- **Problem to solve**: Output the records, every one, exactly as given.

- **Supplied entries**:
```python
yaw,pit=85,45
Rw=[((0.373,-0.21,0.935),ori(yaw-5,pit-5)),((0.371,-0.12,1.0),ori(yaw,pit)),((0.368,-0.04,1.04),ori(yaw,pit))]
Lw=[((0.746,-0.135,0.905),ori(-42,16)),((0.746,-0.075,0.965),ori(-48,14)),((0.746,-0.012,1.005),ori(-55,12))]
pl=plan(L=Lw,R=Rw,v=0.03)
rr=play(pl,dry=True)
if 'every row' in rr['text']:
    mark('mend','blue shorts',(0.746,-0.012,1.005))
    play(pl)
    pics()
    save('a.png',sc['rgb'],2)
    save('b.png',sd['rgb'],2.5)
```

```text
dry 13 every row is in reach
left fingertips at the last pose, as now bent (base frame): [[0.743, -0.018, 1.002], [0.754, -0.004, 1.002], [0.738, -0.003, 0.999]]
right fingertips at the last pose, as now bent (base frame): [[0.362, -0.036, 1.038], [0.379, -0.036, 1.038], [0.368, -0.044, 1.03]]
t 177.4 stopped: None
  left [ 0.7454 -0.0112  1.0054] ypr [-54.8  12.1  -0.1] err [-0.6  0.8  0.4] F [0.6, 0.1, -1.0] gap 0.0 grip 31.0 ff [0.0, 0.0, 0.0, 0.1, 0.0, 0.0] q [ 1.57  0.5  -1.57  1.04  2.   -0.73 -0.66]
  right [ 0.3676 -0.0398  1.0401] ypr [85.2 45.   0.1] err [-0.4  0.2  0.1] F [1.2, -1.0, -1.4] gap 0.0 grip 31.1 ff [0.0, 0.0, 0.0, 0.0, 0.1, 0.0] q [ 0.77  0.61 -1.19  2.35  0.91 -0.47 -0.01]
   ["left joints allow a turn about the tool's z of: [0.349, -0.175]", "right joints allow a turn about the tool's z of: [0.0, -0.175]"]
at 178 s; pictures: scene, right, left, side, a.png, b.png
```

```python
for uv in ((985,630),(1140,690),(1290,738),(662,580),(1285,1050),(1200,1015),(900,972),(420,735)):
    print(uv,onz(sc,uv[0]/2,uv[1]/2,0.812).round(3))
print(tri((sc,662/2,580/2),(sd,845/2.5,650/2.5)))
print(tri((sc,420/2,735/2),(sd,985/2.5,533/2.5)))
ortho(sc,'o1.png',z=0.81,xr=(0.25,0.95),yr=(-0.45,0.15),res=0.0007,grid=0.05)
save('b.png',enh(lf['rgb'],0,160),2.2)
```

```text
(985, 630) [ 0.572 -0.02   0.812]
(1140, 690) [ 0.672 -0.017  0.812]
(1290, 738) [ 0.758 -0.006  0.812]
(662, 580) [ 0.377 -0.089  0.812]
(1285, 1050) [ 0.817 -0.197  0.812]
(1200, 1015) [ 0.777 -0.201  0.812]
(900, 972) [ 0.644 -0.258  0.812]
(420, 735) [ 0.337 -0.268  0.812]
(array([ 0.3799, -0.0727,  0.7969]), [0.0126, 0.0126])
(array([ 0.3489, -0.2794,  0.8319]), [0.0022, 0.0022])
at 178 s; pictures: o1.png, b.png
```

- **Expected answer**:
```python
yaw,pit=85,45
Rw=[((0.373,-0.21,0.935),ori(yaw-5,pit-5)),((0.371,-0.12,1.0),ori(yaw,pit)),((0.368,-0.04,1.04),ori(yaw,pit))]
Lw=[((0.746,-0.135,0.905),ori(-42,16)),((0.746,-0.075,0.965),ori(-48,14)),((0.746,-0.012,1.005),ori(-55,12))]
pl=plan(L=Lw,R=Rw,v=0.03)
rr=play(pl,dry=True)
if 'every row' in rr['text']:
    mark('mend','blue shorts',(0.746,-0.012,1.005))
    play(pl)
    pics()
    save('a.png',sc['rgb'],2)
    save('b.png',sd['rgb'],2.5)
```

```text
dry 13 every row is in reach
left fingertips at the last pose, as now bent (base frame): [[0.743, -0.018, 1.002], [0.754, -0.004, 1.002], [0.738, -0.003, 0.999]]
right fingertips at the last pose, as now bent (base frame): [[0.362, -0.036, 1.038], [0.379, -0.036, 1.038], [0.368, -0.044, 1.03]]
t 177.4 stopped: None
  left [ 0.7454 -0.0112  1.0054] ypr [-54.8  12.1  -0.1] err [-0.6  0.8  0.4] F [0.6, 0.1, -1.0] gap 0.0 grip 31.0 ff [0.0, 0.0, 0.0, 0.1, 0.0, 0.0] q [ 1.57  0.5  -1.57  1.04  2.   -0.73 -0.66]
  right [ 0.3676 -0.0398  1.0401] ypr [85.2 45.   0.1] err [-0.4  0.2  0.1] F [1.2, -1.0, -1.4] gap 0.0 grip 31.1 ff [0.0, 0.0, 0.0, 0.0, 0.1, 0.0] q [ 0.77  0.61 -1.19  2.35  0.91 -0.47 -0.01]
   ["left joints allow a turn about the tool's z of: [0.349, -0.175]", "right joints allow a turn about the tool's z of: [0.0, -0.175]"]
at 178 s; pictures: scene, right, left, side, a.png, b.png
```

```python
for uv in ((985,630),(1140,690),(1290,738),(662,580),(1285,1050),(1200,1015),(900,972),(420,735)):
    print(uv,onz(sc,uv[0]/2,uv[1]/2,0.812).round(3))
print(tri((sc,662/2,580/2),(sd,845/2.5,650/2.5)))
print(tri((sc,420/2,735/2),(sd,985/2.5,533/2.5)))
ortho(sc,'o1.png',z=0.81,xr=(0.25,0.95),yr=(-0.45,0.15),res=0.0007,grid=0.05)
save('b.png',enh(lf['rgb'],0,160),2.2)
```

```text
(985, 630) [ 0.572 -0.02   0.812]
(1140, 690) [ 0.672 -0.017  0.812]
(1290, 738) [ 0.758 -0.006  0.812]
(662, 580) [ 0.377 -0.089  0.812]
(1285, 1050) [ 0.817 -0.197  0.812]
(1200, 1015) [ 0.777 -0.201  0.812]
(900, 972) [ 0.644 -0.258  0.812]
(420, 735) [ 0.337 -0.268  0.812]
(array([ 0.3799, -0.0727,  0.7969]), [0.0126, 0.0126])
(array([ 0.3489, -0.2794,  0.8319]), [0.0022, 0.0022])
at 178 s; pictures: o1.png, b.png
```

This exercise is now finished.